These ADT derivatives are high-performance solution-processable novel
materials, which exhibit charge carrier mobilities of over 1.5 cm2/(Vs)
in spin-coated thin-film transistors.
Our
studies identified that ADT derivatives exhibit fast carrier photogeneration
(<30 ps, limited by time resolution of our setup) under a 100-fs 400-nm
laser pulse-excitation (Fig.1(b)) and long carrier lifetimes that allowed us to
observe hole transport even at microseconds after 100-fs photoexcitation
(Fig.1(c)). In addition, strong photoresponse, with current densities over 100
mA/cm2 at 0.4 mW/cm2, was observed under continuous wave
(cw) excitation at 532 nm. Moreover, we demonstrated that by doping of ADT
derivatives with other ADT derivatives, C60, Pc, or DCDHF, photoexcited
charge carrier dynamics can be manipulated on different time scales. For
example, enhancement of amplitude of the transient photocurrent, as well as
speeding up or slowing down of the transient photocurrent decay in Fig. 1(b)

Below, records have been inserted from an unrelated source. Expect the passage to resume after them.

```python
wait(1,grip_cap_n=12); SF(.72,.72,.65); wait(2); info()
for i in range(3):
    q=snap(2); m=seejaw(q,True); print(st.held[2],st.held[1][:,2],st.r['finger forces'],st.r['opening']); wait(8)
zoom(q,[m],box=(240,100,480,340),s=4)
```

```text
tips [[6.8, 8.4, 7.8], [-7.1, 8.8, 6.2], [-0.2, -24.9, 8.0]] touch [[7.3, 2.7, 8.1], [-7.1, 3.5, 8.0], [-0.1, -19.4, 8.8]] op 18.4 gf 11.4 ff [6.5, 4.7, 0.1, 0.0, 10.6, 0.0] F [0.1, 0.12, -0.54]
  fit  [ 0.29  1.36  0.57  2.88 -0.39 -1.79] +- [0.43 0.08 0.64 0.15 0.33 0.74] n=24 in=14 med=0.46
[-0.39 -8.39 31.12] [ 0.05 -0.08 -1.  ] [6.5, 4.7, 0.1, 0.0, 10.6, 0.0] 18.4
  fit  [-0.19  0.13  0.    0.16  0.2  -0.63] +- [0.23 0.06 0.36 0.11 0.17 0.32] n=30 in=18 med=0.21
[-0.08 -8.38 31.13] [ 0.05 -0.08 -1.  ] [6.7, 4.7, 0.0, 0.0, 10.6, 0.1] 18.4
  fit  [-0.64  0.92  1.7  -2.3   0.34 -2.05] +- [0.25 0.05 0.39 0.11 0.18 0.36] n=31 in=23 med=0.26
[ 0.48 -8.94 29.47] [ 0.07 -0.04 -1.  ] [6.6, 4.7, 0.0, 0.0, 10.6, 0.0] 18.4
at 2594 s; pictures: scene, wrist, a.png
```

can be achieved, depending on the dopant.
Strong
fluorescence was observed in ADT solutions in toluene and in thin films, with
quantum yields of over 70% and over 25%, respectively. Fluorescence spectra of
thin films were strongly dependent on the molecular packing: while ADT-TIPS-F
and ADT-TES-F derivatives had identical spectra in toluene solution, thin-film
spectra were considerably different, due to differences in crystal structures
assumed by these molecules in the solid state. In thin films, but not in
solution, fluorescence quantum yield was strongly temperature dependent
(Fig.2(a)), which highlights sensitivity of fluorescence emission of ADT
derivatives to intermolecular interactions and changes in the environment.
In
addition to enhanced optoelectronic properties of thin films based on ADT
derivatives, ADT molecules could be imaged on a single-molecule level at room
temperature using standard epi-fluorescence microscope (Figs.2(b) and (c)). Our
ability to image these novel highly photoconductive molecules, whose fluorescence
response is sensitive to their immediate nanoenvironment, represents a crucial
step towards quantifying microscopic charge transfer.

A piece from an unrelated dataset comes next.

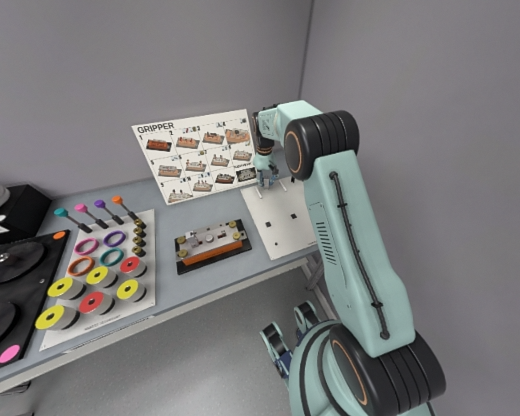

Funding from the Petroleum
Research Fund (PRF) has been indispensable for establishment of organic
photonics and optoelectronics research program at Oregon State University. It
allowed us to build necessary experimental setups and to choose best candidates
for our studies from a variety of novel optoelectronic organic materials, to complete
studies of charge carrier dynamics in the bulk (ensemble) systems (macroscopic
conductivity in thin-film devices) and of fluorescent properties of derivatives
promising for microscopic-level studies, as documented in our recent
publications and conference presentations. Currently, we are exploring charge
carrier dynamics at a sub-micron level and pursuing several routes of
manipulation of the charged state of the ADT on the single molecule level. Results
obtained using the PRF funding allowed us to attract financial support for the
further development of this project from National Science Foundation through
the CAREER program (DMR-0748671), which undoubtedly will lead to new exciting
insights into charge transfer properties of organic semiconductors.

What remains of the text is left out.